Annexion villages libanais
Netanyahu affirme que des villages chrétiens du sud-Liban ont demandé à être annexés par Israël pour se protéger du Hezbollah, une revendication relayée sans contradiction par certains médias tandis que le maire de Rmeish la dément formellement.
Responsabilité crise Gaza
La presse israélienne attribue la crise humanitaire à Gaza à la responsabilité du Hamas (corruption sur les évacuations médicales, coordination antérieure avec le Hezbollah), tandis que d'autres presses pointent les frappes israéliennes et la détention prolongée du médecin comme causes directes.
Solidité alliance Trump-Netanyahu
La presse israélienne met en avant une relation privilégiée et alignée entre Netanyahu et Trump, alors que d'autres presses documentent une fracture croissante, avec un appel qualifiant Netanyahu de "fou" et une chute de sa popularité auprès de l'opinion américaine.
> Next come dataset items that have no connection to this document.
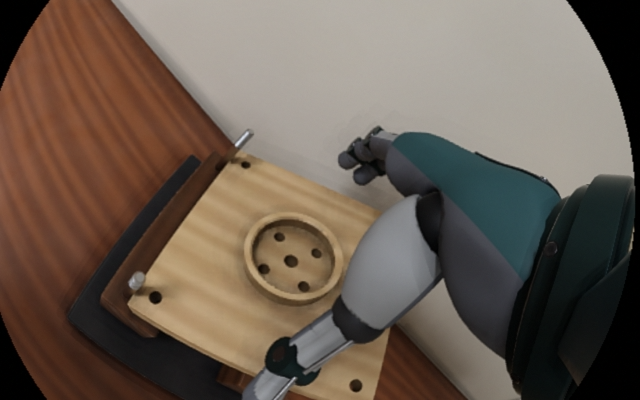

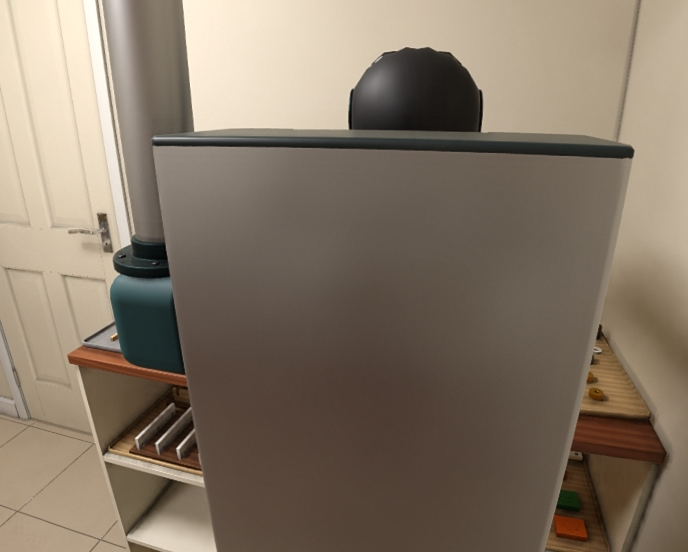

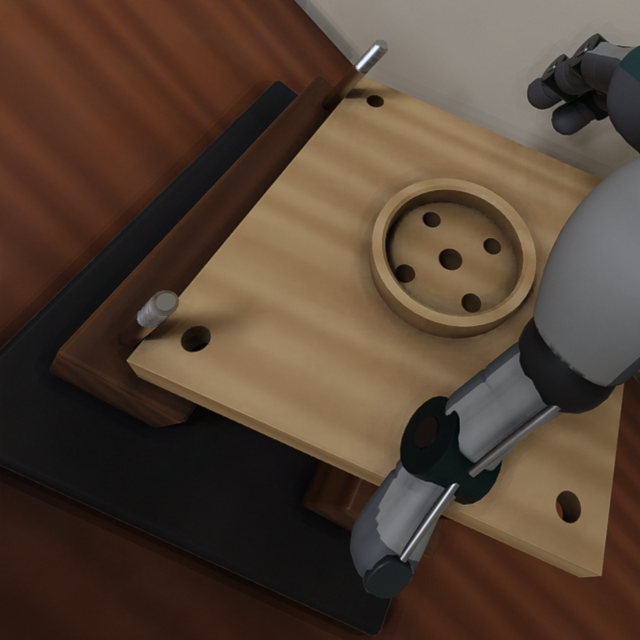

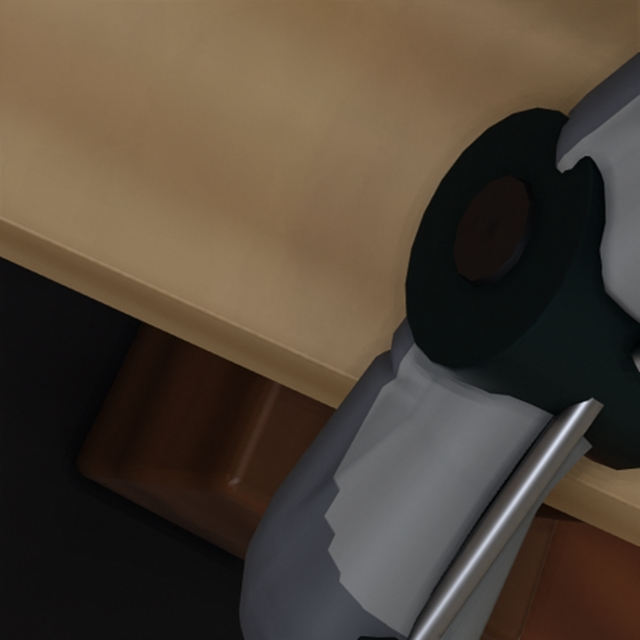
Début juillet 2026, Benjamin Netanyahu affronte des pressions convergentes sur plusieurs fronts : la trêve fragile à Gaza continue de produire des victimes civiles, la détention prolongée d'un médecin de l'hôpital Kamal Adwan attire l'attention d'ONG internationales, et ses déclarations sur une possible annexion de villages libanais sont contestées localement. Simultanément, sa relation avec Donald Trump, présentée comme un atout par la presse israélienne, apparaît plus fragile dans d'autres médias, qui documentent une chute de popularité aux Etats-Unis et des tensions rapportées entre les deux dirigeants avant une possible rencontre à la Maison-Blanche.